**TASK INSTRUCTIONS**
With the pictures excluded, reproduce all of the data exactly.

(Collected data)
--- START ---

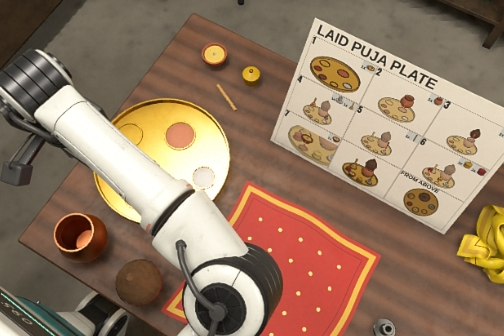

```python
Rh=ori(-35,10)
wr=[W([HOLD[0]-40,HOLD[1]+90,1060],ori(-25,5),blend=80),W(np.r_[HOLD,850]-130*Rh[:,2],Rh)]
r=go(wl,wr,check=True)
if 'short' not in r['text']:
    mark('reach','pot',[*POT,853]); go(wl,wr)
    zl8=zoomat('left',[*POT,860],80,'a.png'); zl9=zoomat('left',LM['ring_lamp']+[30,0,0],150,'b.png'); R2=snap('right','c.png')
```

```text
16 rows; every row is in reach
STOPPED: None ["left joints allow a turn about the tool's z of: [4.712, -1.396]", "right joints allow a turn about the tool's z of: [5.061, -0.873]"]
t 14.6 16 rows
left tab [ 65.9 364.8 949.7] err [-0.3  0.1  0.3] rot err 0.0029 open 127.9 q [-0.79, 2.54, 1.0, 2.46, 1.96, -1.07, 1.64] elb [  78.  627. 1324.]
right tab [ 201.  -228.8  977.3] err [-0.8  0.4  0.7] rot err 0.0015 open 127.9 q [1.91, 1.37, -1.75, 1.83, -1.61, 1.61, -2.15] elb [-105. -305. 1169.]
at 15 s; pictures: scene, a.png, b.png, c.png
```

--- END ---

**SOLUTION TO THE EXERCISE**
```python
Rh=ori(-35,10)
wr=[W([HOLD[0]-40,HOLD[1]+90,1060],ori(-25,5),blend=80),W(np.r_[HOLD,850]-130*Rh[:,2],Rh)]
r=go(wl,wr,check=True)
if 'short' not in r['text']:
    mark('reach','pot',[*POT,853]); go(wl,wr)
    zl8=zoomat('left',[*POT,860],80,'a.png'); zl9=zoomat('left',LM['ring_lamp']+[30,0,0],150,'b.png'); R2=snap('right','c.png')
```

```text
16 rows; every row is in reach
STOPPED: None ["left joints allow a turn about the tool's z of: [4.712, -1.396]", "right joints allow a turn about the tool's z of: [5.061, -0.873]"]
t 14.6 16 rows
left tab [ 65.9 364.8 949.7] err [-0.3  0.1  0.3] rot err 0.0029 open 127.9 q [-0.79, 2.54, 1.0, 2.46, 1.96, -1.07, 1.64] elb [  78.  627. 1324.]
right tab [ 201.  -228.8  977.3] err [-0.8  0.4  0.7] rot err 0.0015 open 127.9 q [1.91, 1.37, -1.75, 1.83, -1.61, 1.61, -2.15] elb [-105. -305. 1169.]
at 15 s; pictures: scene, a.png, b.png, c.png
```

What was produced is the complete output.